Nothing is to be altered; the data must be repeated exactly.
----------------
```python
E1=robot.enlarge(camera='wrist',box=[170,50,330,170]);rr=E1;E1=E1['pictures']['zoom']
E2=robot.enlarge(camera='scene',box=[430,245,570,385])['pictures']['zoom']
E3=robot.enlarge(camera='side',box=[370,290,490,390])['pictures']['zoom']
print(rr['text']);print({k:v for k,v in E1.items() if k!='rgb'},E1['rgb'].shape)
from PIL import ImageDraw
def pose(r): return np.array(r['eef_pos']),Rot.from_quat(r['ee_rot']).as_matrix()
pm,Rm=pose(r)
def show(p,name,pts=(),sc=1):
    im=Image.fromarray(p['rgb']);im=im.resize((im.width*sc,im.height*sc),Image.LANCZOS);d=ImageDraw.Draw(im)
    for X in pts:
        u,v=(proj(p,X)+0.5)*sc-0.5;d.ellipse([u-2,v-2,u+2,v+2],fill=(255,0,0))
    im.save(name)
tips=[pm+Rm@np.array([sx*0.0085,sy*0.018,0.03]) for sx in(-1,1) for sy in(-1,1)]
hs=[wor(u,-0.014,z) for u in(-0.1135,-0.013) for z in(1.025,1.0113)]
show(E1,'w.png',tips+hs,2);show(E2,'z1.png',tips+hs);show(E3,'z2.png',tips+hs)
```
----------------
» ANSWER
```python
E1=robot.enlarge(camera='wrist',box=[170,50,330,170]);rr=E1;E1=E1['pictures']['zoom']
E2=robot.enlarge(camera='scene',box=[430,245,570,385])['pictures']['zoom']
E3=robot.enlarge(camera='side',box=[370,290,490,390])['pictures']['zoom']
print(rr['text']);print({k:v for k,v in E1.items() if k!='rgb'},E1['rgb'].shape)
from PIL import ImageDraw
def pose(r): return np.array(r['eef_pos']),Rot.from_quat(r['ee_rot']).as_matrix()
pm,Rm=pose(r)
def show(p,name,pts=(),sc=1):
    im=Image.fromarray(p['rgb']);im=im.resize((im.width*sc,im.height*sc),Image.LANCZOS);d=ImageDraw.Draw(im)
    for X in pts:
        u,v=(proj(p,X)+0.5)*sc-0.5;d.ellipse([u-2,v-2,u+2,v+2],fill=(255,0,0))
    im.save(name)
tips=[pm+Rm@np.array([sx*0.0085,sy*0.018,0.03]) for sx in(-1,1) for sy in(-1,1)]
hs=[wor(u,-0.014,z) for u in(-0.1135,-0.013) for z in(1.025,1.0113)]
show(E1,'w.png',tips+hs,2);show(E2,'z1.png',tips+hs);show(E3,'z2.png',tips+hs)
```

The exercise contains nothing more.